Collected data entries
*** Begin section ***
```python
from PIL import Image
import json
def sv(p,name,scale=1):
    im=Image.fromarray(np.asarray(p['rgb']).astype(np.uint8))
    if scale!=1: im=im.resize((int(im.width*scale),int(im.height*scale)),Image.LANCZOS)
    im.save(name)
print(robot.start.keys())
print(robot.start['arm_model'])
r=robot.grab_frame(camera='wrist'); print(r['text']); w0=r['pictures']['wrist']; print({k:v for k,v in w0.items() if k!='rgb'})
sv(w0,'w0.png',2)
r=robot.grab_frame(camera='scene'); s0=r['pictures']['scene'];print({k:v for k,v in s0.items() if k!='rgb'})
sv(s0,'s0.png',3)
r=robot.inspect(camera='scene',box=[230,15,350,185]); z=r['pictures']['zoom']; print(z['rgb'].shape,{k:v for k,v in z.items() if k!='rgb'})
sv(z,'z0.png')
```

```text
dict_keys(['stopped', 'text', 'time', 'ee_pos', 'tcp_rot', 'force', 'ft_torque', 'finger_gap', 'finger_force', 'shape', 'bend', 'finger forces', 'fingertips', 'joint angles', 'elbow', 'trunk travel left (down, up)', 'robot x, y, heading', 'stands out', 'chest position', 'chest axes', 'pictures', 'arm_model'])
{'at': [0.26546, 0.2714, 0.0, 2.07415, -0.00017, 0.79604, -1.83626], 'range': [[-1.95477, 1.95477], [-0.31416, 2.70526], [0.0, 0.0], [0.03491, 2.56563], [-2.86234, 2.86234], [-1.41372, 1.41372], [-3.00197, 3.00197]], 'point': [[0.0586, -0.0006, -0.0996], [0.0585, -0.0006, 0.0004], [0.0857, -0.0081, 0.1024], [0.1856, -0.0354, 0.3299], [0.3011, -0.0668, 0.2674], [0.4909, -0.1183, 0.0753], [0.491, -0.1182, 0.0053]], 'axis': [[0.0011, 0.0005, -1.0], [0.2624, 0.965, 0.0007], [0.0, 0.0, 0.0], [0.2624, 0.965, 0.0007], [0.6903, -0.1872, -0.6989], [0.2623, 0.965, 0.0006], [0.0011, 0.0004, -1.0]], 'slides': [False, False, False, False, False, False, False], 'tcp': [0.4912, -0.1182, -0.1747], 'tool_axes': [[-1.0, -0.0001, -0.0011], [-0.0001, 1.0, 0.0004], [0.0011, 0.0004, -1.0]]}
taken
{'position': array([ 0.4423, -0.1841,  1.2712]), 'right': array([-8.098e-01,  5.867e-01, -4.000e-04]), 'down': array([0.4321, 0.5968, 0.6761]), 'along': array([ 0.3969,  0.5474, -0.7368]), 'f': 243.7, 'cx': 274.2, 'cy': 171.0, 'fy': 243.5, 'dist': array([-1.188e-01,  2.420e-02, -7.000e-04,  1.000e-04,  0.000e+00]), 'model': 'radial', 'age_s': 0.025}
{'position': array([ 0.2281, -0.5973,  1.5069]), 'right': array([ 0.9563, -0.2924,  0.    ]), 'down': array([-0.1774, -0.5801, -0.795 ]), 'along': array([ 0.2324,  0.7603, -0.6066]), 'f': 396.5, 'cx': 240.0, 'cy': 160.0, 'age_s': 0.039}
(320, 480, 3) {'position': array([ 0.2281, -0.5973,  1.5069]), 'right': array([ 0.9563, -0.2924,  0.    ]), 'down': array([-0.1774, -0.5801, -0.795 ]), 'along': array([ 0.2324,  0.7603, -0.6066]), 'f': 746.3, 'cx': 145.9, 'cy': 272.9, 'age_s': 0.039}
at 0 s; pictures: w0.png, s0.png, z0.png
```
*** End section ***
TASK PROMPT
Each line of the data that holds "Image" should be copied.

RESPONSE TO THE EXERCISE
from PIL import Image
    im=Image.fromarray(np.asarray(p['rgb']).astype(np.uint8))
    if scale!=1: im=im.resize((int(im.width*scale),int(im.height*scale)),Image.LANCZOS)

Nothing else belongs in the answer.